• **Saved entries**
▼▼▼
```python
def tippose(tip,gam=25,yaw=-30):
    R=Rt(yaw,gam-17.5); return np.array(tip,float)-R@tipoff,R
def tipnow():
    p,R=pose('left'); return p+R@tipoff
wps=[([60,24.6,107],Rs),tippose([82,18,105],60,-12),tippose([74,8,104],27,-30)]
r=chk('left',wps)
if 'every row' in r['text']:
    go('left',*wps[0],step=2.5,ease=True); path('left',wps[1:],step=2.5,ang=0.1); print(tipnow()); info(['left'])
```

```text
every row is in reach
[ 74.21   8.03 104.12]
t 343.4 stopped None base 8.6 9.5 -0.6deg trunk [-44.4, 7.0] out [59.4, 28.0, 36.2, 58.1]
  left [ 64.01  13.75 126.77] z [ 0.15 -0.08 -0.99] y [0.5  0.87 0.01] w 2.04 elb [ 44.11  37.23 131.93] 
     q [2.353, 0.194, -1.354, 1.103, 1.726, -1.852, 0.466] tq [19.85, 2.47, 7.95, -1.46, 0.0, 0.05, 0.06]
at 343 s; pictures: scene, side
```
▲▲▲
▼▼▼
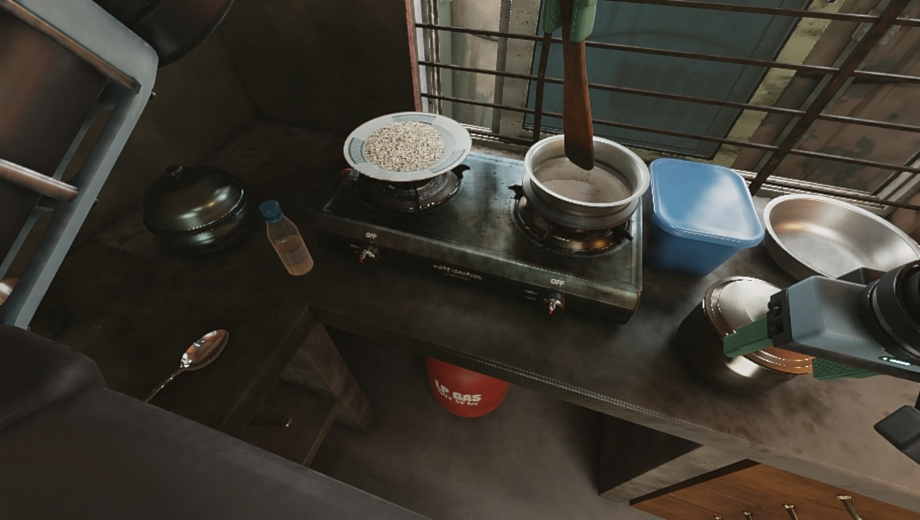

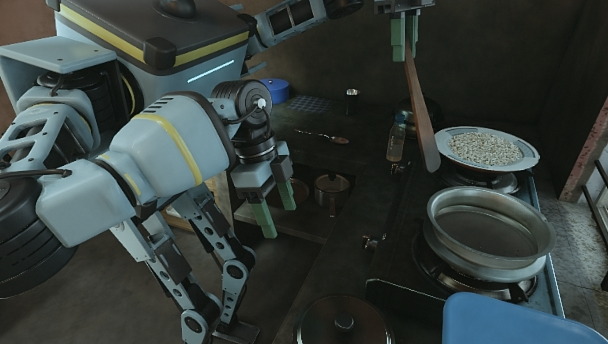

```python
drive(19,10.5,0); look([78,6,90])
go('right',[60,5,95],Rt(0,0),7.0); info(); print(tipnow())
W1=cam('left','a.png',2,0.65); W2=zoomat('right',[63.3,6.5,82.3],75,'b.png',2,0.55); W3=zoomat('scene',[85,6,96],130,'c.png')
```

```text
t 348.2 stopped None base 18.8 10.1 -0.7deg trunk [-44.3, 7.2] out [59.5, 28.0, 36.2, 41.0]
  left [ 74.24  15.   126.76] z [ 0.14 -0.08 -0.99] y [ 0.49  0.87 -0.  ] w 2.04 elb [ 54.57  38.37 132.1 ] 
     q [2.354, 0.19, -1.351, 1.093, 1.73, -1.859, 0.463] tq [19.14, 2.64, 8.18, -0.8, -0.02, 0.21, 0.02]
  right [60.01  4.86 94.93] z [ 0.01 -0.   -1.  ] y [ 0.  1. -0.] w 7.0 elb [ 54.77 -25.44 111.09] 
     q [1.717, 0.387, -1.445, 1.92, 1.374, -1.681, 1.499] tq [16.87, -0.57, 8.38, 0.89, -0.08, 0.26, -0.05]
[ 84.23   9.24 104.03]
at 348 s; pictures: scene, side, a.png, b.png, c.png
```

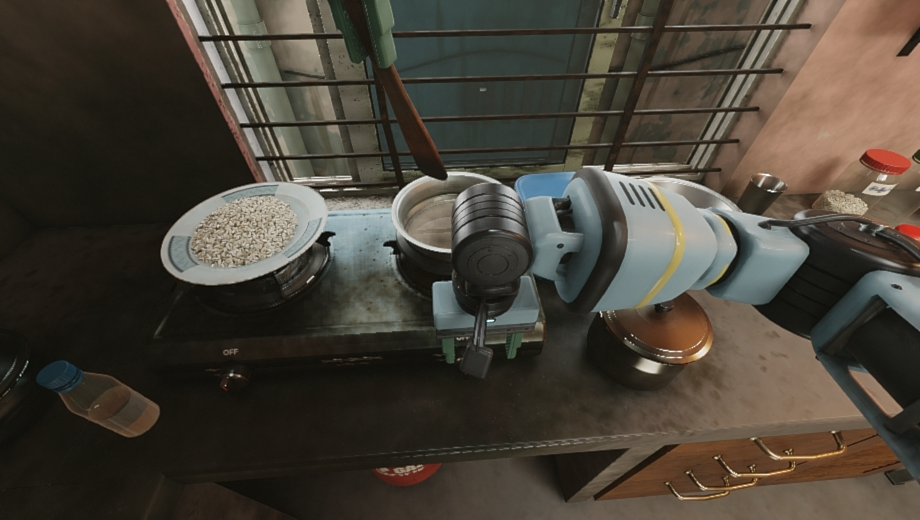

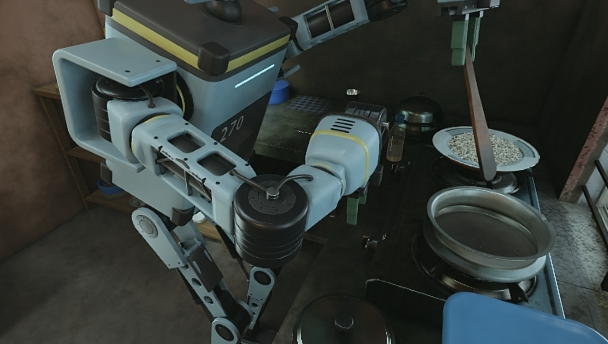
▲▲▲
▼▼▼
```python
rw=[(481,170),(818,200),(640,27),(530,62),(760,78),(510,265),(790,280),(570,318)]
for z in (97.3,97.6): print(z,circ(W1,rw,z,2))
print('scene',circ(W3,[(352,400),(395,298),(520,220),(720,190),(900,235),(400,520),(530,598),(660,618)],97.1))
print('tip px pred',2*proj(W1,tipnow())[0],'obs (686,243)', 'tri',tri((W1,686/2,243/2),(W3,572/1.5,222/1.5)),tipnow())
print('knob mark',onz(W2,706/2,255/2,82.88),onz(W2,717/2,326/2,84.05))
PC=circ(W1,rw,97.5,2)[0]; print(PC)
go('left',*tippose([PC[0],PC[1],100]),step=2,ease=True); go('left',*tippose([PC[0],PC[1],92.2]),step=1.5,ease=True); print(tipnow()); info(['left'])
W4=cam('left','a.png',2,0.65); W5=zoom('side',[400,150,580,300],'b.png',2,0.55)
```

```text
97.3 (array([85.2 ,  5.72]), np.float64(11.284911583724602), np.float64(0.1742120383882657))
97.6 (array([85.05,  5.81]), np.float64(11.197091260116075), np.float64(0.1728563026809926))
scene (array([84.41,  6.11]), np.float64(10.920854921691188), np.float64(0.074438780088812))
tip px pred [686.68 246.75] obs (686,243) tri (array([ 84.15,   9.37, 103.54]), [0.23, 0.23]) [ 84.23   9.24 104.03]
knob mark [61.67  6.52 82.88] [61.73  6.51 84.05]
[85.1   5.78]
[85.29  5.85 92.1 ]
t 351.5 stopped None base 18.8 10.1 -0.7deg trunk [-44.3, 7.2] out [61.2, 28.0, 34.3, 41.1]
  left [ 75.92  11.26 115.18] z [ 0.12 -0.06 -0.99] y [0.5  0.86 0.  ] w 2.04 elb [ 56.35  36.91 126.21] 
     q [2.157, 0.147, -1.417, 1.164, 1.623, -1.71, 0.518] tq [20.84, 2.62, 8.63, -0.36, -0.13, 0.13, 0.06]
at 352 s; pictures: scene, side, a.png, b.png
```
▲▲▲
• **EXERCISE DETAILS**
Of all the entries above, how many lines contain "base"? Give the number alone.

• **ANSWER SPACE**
3